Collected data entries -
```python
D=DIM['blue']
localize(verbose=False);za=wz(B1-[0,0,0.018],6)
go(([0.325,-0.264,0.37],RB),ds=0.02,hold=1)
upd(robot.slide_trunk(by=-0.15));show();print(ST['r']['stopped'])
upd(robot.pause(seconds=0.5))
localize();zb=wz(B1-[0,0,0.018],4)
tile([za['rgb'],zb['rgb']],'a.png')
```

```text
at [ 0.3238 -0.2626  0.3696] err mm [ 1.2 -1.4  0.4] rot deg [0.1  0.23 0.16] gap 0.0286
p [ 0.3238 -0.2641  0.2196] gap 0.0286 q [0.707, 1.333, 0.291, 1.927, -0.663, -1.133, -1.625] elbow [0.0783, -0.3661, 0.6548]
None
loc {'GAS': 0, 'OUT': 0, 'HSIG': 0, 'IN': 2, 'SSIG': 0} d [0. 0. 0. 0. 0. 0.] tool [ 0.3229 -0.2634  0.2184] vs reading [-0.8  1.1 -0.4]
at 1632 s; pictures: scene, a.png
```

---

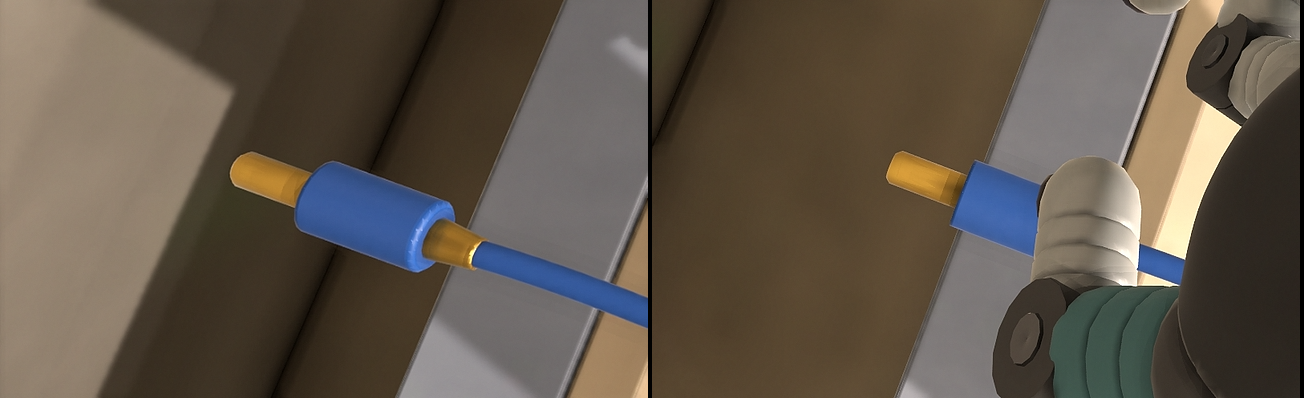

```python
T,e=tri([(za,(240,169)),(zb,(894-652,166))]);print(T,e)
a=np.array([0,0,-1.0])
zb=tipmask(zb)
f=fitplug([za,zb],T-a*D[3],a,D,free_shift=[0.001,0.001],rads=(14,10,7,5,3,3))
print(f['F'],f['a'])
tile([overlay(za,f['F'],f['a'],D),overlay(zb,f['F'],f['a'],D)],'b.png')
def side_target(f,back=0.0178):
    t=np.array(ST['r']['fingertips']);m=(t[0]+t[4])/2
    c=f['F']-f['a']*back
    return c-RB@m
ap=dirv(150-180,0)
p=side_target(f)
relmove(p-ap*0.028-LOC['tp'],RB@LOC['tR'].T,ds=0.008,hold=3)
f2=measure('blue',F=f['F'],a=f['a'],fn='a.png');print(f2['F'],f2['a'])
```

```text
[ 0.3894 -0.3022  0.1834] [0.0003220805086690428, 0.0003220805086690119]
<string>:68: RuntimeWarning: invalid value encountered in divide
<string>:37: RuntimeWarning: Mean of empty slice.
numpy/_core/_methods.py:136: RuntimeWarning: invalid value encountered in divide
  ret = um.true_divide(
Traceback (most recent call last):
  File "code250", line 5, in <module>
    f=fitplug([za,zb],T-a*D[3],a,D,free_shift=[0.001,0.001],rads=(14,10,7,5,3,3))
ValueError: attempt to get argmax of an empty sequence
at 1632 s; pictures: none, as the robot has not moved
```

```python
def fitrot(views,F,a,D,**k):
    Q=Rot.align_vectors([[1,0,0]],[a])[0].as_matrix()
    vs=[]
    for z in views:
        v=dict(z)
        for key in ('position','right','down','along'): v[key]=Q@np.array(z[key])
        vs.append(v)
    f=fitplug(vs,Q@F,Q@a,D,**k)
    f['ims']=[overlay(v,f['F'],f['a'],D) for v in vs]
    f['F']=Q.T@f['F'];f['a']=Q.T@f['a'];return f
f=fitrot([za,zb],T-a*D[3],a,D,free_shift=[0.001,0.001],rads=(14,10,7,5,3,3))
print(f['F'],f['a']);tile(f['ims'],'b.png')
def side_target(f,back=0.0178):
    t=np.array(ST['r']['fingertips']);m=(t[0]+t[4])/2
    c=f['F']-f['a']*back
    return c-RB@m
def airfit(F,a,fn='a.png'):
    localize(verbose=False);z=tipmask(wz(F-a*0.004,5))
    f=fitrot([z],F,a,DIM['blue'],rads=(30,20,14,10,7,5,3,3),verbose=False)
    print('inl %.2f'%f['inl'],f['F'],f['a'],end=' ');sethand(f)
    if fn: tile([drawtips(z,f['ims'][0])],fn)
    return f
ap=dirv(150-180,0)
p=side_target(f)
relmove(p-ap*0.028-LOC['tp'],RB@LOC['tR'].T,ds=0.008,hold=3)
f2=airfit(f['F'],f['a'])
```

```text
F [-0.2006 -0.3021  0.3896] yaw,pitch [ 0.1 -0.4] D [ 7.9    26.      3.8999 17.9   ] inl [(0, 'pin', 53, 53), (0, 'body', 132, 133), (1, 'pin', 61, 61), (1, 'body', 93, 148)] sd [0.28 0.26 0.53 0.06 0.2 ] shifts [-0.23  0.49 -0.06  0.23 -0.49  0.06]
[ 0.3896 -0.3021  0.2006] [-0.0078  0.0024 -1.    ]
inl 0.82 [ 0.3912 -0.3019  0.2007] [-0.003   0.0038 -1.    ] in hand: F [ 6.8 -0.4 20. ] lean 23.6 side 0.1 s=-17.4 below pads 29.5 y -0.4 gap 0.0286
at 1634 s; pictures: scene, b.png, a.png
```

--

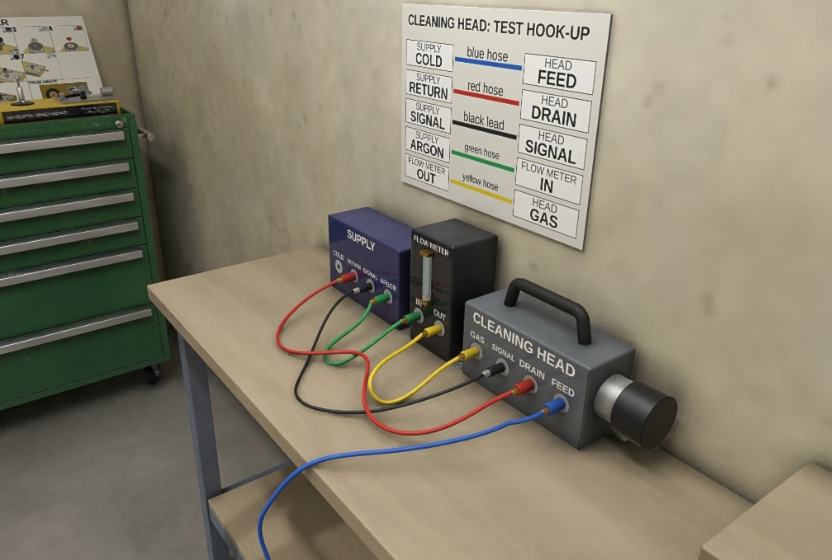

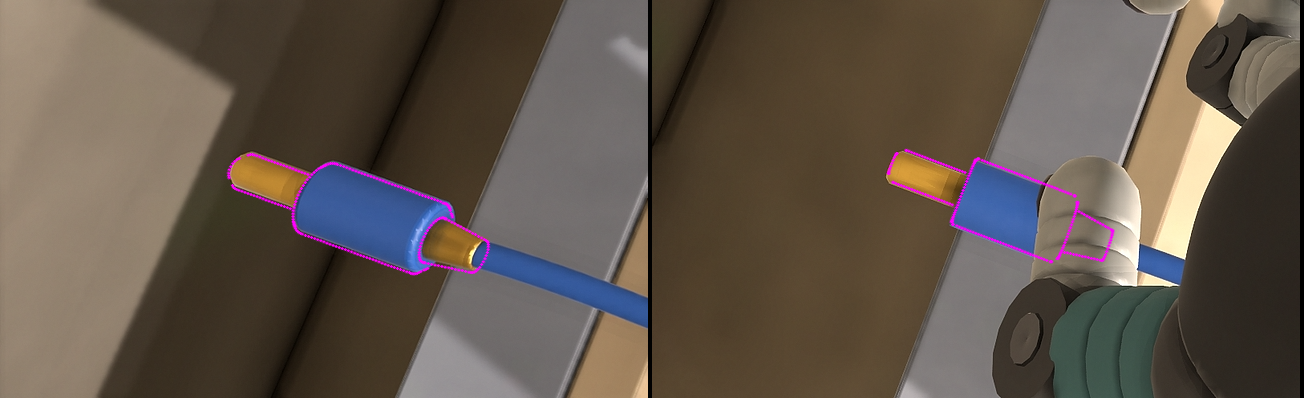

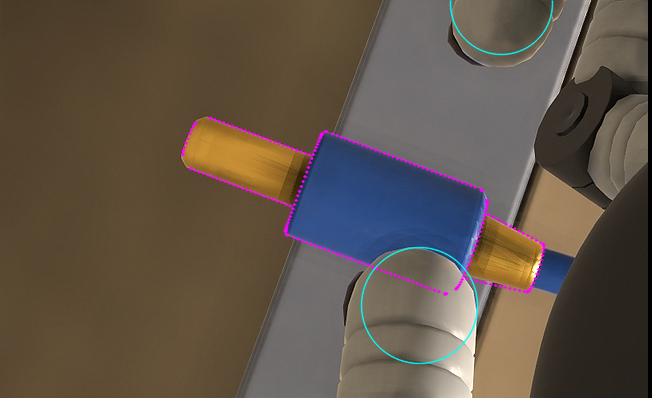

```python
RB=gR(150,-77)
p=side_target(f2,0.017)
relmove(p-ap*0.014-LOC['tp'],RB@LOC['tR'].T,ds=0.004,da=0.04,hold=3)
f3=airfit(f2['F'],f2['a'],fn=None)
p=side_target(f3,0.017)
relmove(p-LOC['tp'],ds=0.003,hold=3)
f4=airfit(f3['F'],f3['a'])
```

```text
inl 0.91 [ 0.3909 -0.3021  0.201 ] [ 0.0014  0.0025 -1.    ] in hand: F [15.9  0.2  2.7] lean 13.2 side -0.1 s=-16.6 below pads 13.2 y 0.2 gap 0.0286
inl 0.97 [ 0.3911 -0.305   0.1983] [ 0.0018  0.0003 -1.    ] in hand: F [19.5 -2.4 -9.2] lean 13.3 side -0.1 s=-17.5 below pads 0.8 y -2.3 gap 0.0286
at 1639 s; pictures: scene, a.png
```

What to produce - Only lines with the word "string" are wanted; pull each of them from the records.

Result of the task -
<string>:68: RuntimeWarning: invalid value encountered in divide
<string>:37: RuntimeWarning: Mean of empty slice.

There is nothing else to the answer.